— Хоть немножко ты же и нас любишь? Ведь мы… хоть немножко… тоже твоя семья, так ведь?..
И я пошла на бал. В голубом длинном платье. Просвет в чёрном небе моей жизни.
И мама шла со мной рядом. В белом костюме, с рассыпанными волосами. Худенькая девочка моего возраста. И сидела рядом со мной за праздничным столом в большом актовом зале, заполненном музыкой и людьми, убранном берёзовыми ветками, с яркими огнями, победившими тёмные сумерки Посёлка. Мама не ела, смотрела на меня. И у меня горела щека.
А когда начались танцы, сидеть нам с мамой не дали: и её, и меня наперебой приглашали.
Танцевать нас учили в седьмом-восьмом классах.
Школа наша — старомодная, и учили нас старым добрым танцам — вальсам, фокстротам, танго…
Я всегда танцевать стеснялась.
Сегодня моё тело распоряжалось мной — уроки пошли впрок.
Оказывается, мне очень нужно было движение. Лёгкое, невесомое, моё тело выздоравливало — вышвыривало из себя уродцев моей вздорной энергии. Не имело значения, с кем я танцевала, я едва различала лица партнёров. Скакали огни, скакали берёзовые ветки, тяжёлые люстры. И пол, мне казалось, кренился и снова выравнивался. Музыкой — через движение — я освобождалась от себя.
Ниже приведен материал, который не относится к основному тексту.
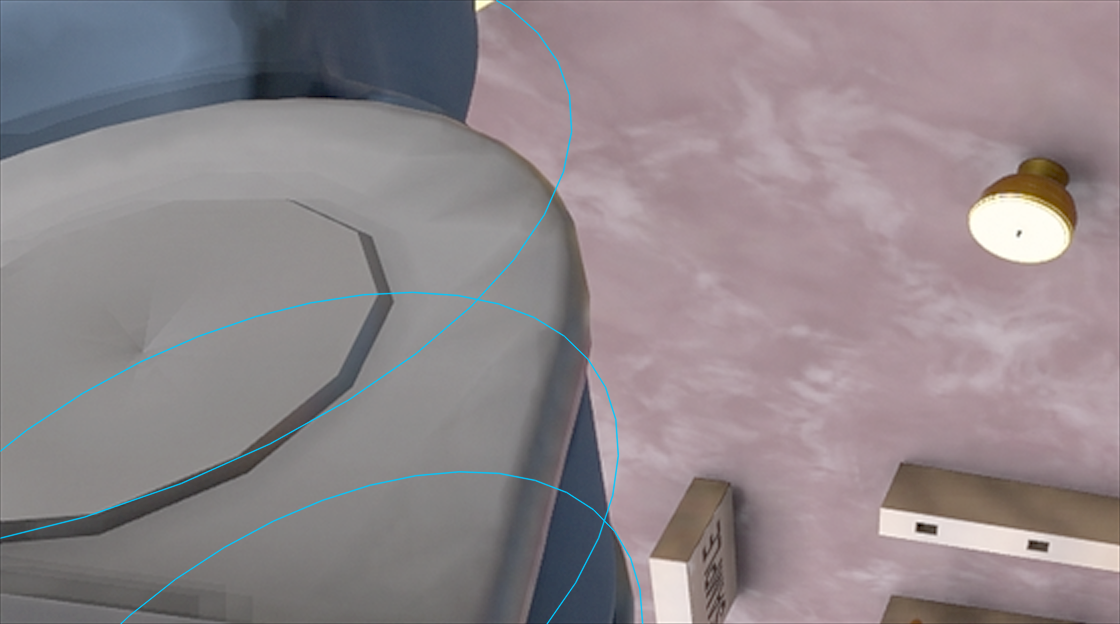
Мелькало мамино лицо, повёрнутое ко мне, но я его тут же теряла. Её взгляд, как и все другие, не успевал поймать меня в фокус.
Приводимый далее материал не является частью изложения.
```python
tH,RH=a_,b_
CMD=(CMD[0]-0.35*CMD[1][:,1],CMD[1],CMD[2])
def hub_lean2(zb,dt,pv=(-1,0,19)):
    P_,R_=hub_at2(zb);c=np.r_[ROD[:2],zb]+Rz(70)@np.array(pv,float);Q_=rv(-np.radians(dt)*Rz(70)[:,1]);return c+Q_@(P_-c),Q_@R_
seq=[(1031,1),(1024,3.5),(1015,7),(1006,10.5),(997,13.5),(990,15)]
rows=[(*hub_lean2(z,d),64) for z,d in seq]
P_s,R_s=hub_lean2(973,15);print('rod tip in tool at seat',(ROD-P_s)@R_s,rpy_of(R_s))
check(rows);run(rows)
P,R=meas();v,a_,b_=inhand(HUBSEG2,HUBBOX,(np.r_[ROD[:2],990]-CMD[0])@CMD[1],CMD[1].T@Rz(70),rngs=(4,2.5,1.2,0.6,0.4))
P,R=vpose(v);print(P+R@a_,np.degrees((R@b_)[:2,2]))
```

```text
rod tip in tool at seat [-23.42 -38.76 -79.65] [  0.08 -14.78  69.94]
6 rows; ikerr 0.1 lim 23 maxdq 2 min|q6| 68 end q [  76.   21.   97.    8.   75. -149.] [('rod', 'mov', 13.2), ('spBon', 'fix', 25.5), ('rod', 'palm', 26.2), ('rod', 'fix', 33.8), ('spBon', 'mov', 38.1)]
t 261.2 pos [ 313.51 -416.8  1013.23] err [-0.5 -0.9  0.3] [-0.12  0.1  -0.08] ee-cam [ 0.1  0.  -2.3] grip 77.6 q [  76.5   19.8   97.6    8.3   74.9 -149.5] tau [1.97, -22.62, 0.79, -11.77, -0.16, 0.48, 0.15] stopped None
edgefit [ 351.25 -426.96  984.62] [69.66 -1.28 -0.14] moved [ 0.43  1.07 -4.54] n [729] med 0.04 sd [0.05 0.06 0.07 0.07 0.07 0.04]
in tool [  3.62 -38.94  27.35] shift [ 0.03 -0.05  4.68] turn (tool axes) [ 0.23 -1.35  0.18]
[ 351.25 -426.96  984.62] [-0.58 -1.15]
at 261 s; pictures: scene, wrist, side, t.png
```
Но вот — танго. Медленный танец. Штиль после бури… когда считаешь потери.
— Пожалуйста… — около меня Виктор.
Не успел он обнять меня, как тело среагировало.
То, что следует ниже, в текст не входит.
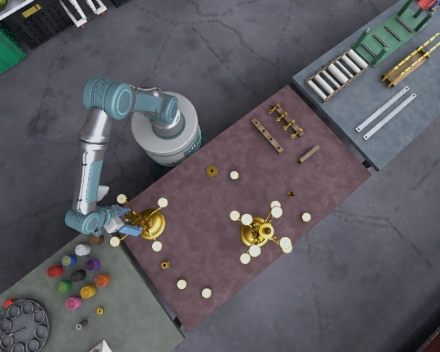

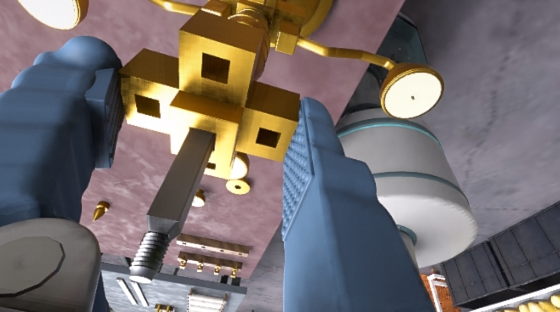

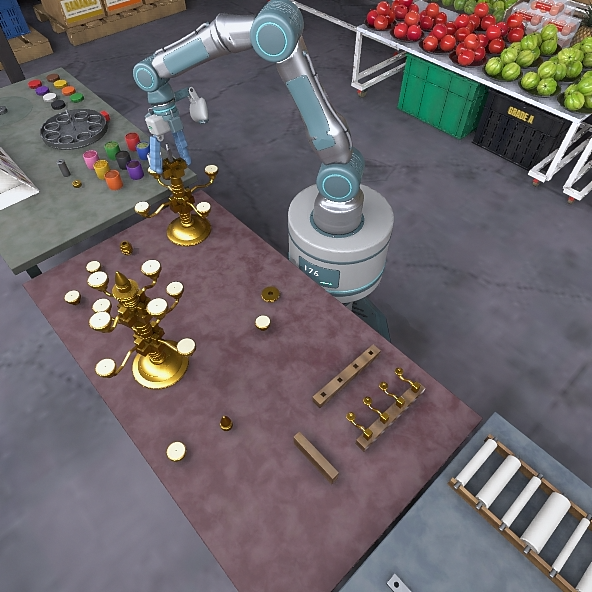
И в этот момент я увидела Дениса. В сером костюме, в галстуке. Значит, он тоже закончил школу? Денис шёл к маме — через зал — от входа. Инопланетянин, спустившийся с неба. Освещает глазами, как прожекторами, свой путь.
Не дошёл. Маму повёл в круг отец.
Впервые вижу: они танцуют.
Денис смотрит. Отец склонился к маме, что-то шепчет ей. Отец улыбается. Он похудел и издалека — прежний, тот, в которого девчонки влюбляются.
— Ты — красивее всех, — говорит Виктор. — Ты сама не знаешь… — Он тяжело дышит. Я упираюсь обеими руками ему в грудь. Прочь, насыпь. Прочь, саднящая боль спины и зада. Прочь, раздирающая боль внутри. Тело помнит… только что было. И сквозь боль — тянет низ живота. — Прости меня… Если простишь, я начну жить.
Руки обмякают. Музыка — лихорадкой — во мне.
Денис смотрит на маму.
Сейчас отец почувствует, обернётся, и… Денис перестанет торчать посреди Вселенной.
— Прости меня. Я буду служить тебе всю жизнь.
Отпихиваю его и мчусь к выходу. Из-под музыки. Из-под взгляда Дениса, которым он впился в мою маму. Из-под прошлого, где я — покорная кукла в руках отца, в руках Виктора… где мною можно распорядиться, как вещью, где льёт дождь и у меня нет мамы — послушной куклы в руках отца, где зреет — нарывом — моё изгнание. Отобрано у меня всё: мама, Денис, детство, юность… я — одна.
— Доченька!
Я буквально падаю в объятия Ангелины Сысоевны — она в эту минуту входит в зал.
— Кто обидел тебя?
Я хочу Виктора, — понимаю в этот миг. Не Виктора, близости. Я ненавижу Виктора. Я ненавижу своё тело, жалкое, рабское тело, отзывающееся на лесть и ласку. Я не хочу близости! Я не хочу зависимости от Виктора, от Дениса.
— Что ты так дрожишь? Тебя сильно обидели? Уж не Витька ли опять?
Я машинально оборачиваюсь. Теперь их двое посреди танцующих. Соляные столбы…
— Уж не Витька же? Он будет служить тебе всю жизнь. У него мой характер.